Details on dermal exposure:

TEST SITE
- Area of exposure: backs and flanks
- % coverage: 10%
- Type of wrap if used: 4-ply gauze pad

REMOVAL OF TEST SUBSTANCE
- Washing (if done): bandages were removed and the sites were wiped with disposable paper towels moistened with tepid tap water
- Time after start of exposure: 24 hours

TEST MATERIAL
- Amount(s) applied (volume or weight with unit): 2000 mg/kg
- Concentration (if solution): 50 mg/kg
- Constant volume or concentration used: yes
- For solids, paste formed: yes

VEHICLE
- Lot/batch no. (if required): 1941172044
- Purity: 100%

Duration of exposure:

24 hours

Doses:

1

No. of animals per sex per dose:

5 animals per sex per dose (male and female)

Control animals:

not specified

Details on study design:

Duration of observation period following administration: 14 days (the observation period may be extended if signs of systemic toxicity are present)
- Frequency of observations and weighing: Study Days 0, 7, and 14 (termination)
- Necropsy of survivors performed: yes
- Other examinations performed: clinical signs/observations, dermal observations, body weight, other: A gross necropsy examination on major organ systems of the cranial, thoracic and abdominal cavities will be conducted on all animals found dead, euthanized in extremis or euthanized at termination.

Results and discussion

Mortality:

No mortality.

Clinical signs:

other: No significant clinical observations.

Gross pathology:

At the scheduled necropsy, macroscopic findings consisted of blue discolouration of the tail for 4 males and all females. Blue discolouration was observed at the application site for 1 female. The discolouration findings were expected based on the colour of test material and were not considered adverse.

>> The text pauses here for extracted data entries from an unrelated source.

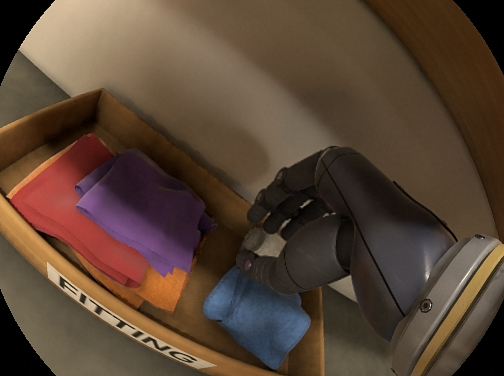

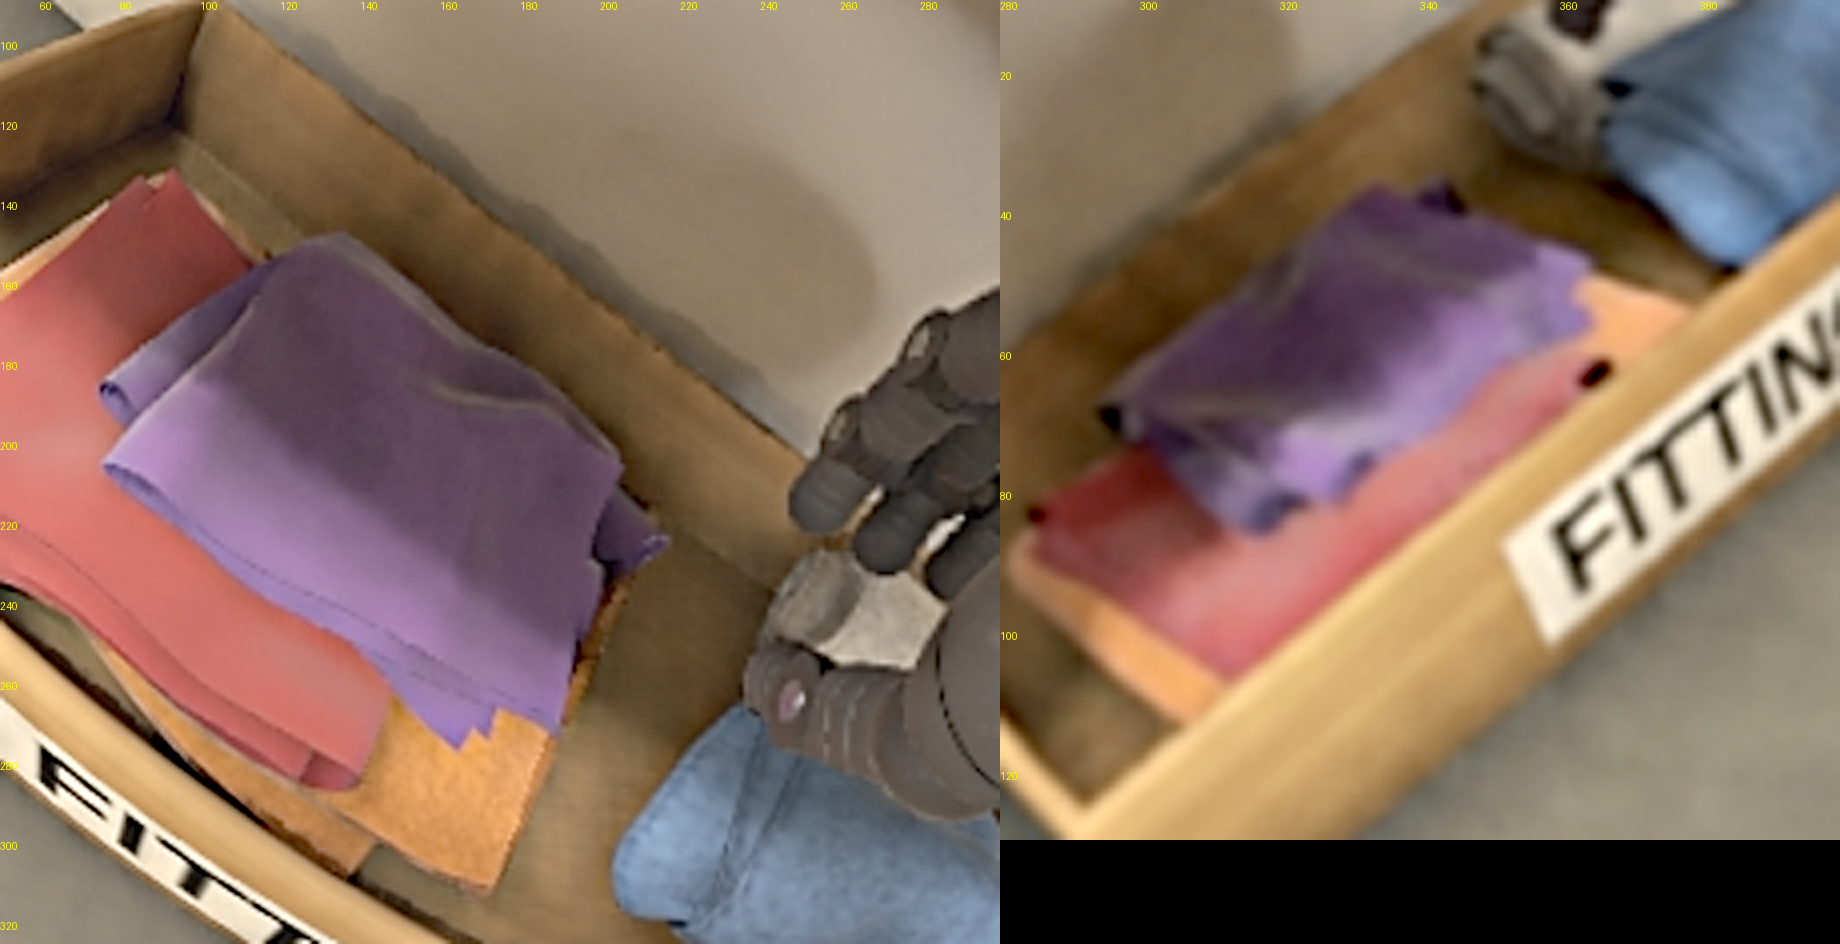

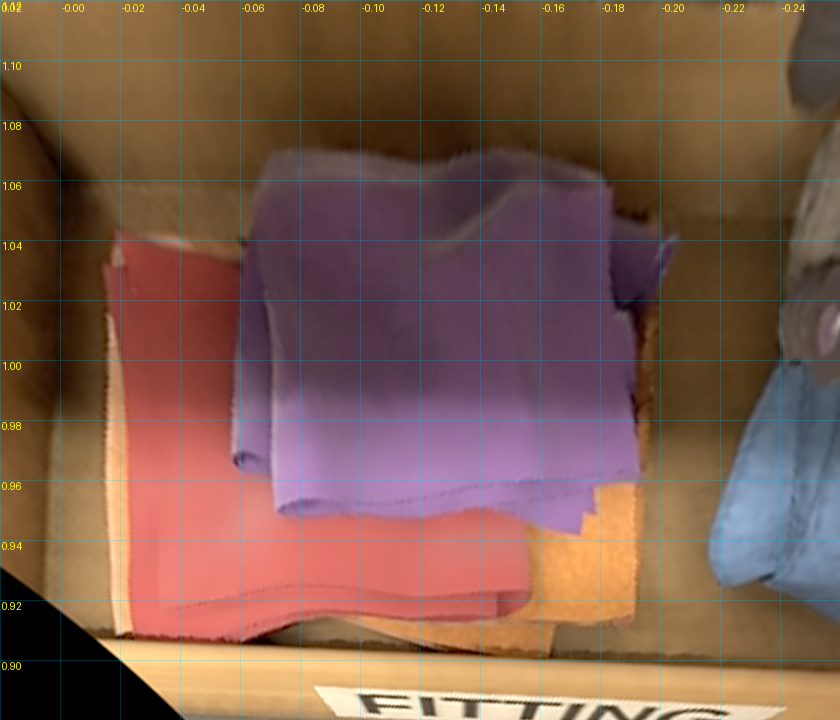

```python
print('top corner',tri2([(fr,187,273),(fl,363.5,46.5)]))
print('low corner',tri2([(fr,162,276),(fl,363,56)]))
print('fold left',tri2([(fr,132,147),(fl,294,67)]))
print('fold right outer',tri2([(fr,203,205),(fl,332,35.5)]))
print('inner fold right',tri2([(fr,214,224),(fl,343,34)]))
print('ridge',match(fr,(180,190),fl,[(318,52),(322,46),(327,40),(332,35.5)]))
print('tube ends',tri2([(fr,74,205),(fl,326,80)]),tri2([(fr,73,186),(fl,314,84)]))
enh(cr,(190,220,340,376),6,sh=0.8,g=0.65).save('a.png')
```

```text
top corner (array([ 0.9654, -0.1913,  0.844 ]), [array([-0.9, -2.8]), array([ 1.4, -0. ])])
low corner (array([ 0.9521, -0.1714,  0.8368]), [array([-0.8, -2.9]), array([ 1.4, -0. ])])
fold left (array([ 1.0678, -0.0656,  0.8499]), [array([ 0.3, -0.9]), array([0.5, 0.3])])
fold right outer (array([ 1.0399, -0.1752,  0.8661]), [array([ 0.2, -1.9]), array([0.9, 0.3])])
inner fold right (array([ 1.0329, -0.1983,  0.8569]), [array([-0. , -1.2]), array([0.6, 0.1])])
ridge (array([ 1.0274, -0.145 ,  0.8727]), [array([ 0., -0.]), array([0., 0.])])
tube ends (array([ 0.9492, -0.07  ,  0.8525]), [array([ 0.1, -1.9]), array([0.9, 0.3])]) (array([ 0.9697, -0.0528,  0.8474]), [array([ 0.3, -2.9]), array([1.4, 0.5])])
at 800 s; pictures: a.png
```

Any other information on results incl. tables

See tables attached in the background section below for final report findings.

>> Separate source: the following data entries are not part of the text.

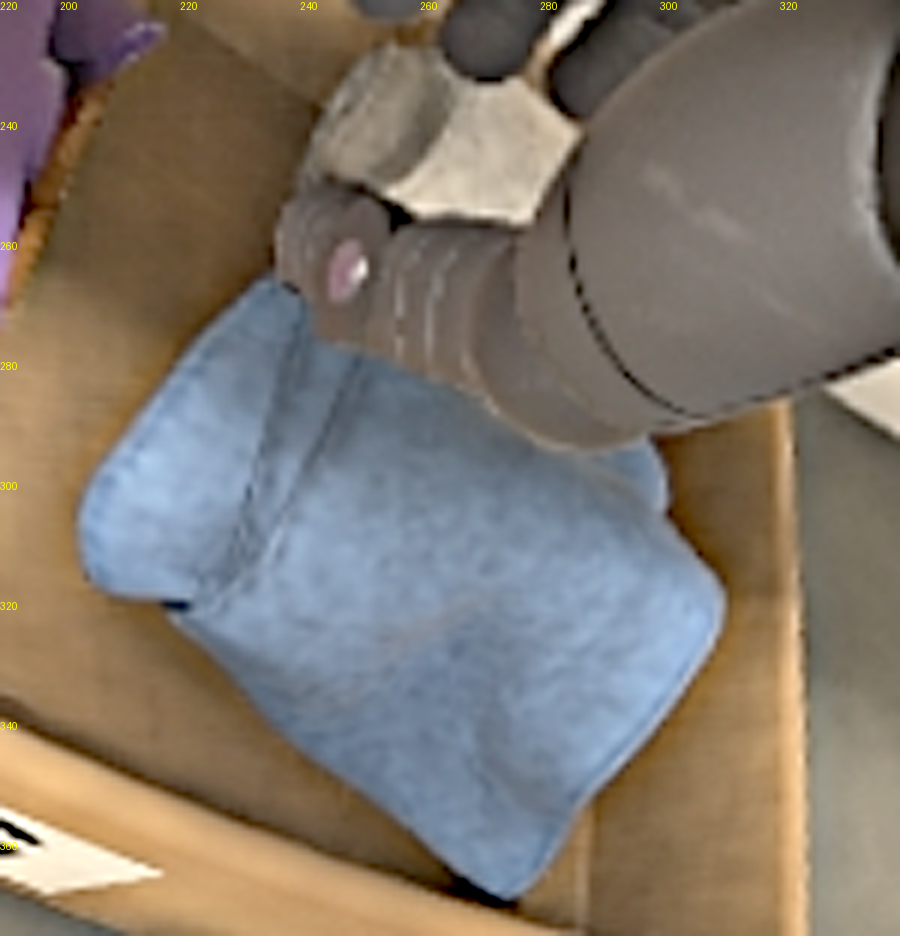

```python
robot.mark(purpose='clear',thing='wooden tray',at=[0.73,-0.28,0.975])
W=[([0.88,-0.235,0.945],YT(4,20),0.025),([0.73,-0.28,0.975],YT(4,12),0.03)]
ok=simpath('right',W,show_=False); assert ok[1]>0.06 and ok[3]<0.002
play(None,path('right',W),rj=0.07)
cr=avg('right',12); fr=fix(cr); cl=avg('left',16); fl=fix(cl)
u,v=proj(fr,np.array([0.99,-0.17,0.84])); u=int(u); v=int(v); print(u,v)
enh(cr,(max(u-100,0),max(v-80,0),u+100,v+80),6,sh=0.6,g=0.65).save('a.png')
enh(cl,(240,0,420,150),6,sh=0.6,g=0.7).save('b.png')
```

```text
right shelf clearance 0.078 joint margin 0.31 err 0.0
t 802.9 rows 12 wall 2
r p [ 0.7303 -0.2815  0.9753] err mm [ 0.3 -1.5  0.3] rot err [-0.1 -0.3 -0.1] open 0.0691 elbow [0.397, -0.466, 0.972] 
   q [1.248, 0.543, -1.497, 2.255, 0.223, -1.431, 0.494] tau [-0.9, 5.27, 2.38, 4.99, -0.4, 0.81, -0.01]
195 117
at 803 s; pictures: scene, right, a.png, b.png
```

Applicant's summary and conclusion

Interpretation of results:

GHS criteria not met

Conclusions:

Based on the results of this study, the LD50 of the test material was greater than 2000 mg/kg when administered once for 24 hours to the clipped, unabraded skin of male and female albino rats.

Executive summary:

Based on the results of this study using OECD 402, the LD50 of the test material was greater than 2000 mg/kg when administered once for 24 hours to the clipped, unabraded skin of male and female albino rats.